Beban rekaman menunjukkan bahwa jutaan anggota Partai Republik mempercayai kebohongan Trump dan menganggap Biden sebagai presiden tidak sah. Sayangnya, percakapan serupa juga terjadi selama beberapa dekade di berbagai negara Amerika Latin. Saya tidak pernah menyangka hal ini akan terjadi di Amerika juga.

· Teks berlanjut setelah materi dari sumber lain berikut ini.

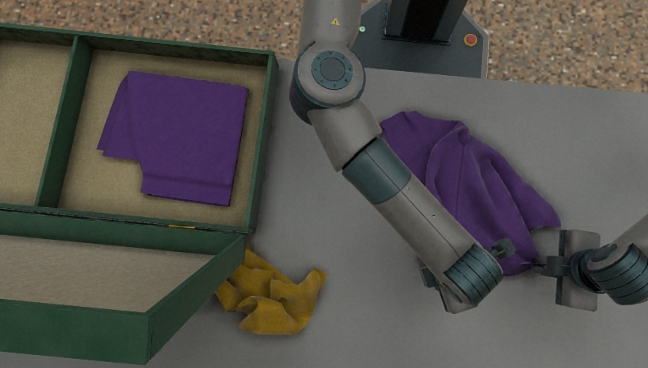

Pada akhirnya, sistem demokrasi berhasil: Trump kalah dan Biden menduduki Gedung Putih. Namun tidak ada jaminan bahwa hal itu akan selalu berhasil. Oleh karena itu, kita harus menolak upaya otoriter Trump dan terus mengungkap kebohongannya. Masa depan negara bergantung pada hal ini.
Agar demokrasi dapat bertahan dan menguat di Amerika, mereka yang membahayakan demokrasi harus dihukum. Beberapa pengunjuk rasa yang menyebabkan kerusuhan di Capitol telah ditangkap dan dijatuhi hukuman. Namun tidak terjadi apa-apa pada Trump.
Investigasi Kongres terhadap apa yang terjadi pada 6 Januari terus berlanjut, dan kesimpulan serta keputusannya akan sangat penting. Nasib negara ini, tanpa berlebihan, bergantung pada intelektual pencipta pemberontakan yang dipaksa untuk merespons dan bertanggung jawab atas tindakannya terhadap sistem yang telah beroperasi selama lebih dari dua abad.
Sebelum hal ini terjadi, perdamaian tidak akan kembali ke Amerika Serikat.
Jorge Ramos, jurnalis pemenang Emmy Award, adalah Kepala Direktur Berita di Univision Network.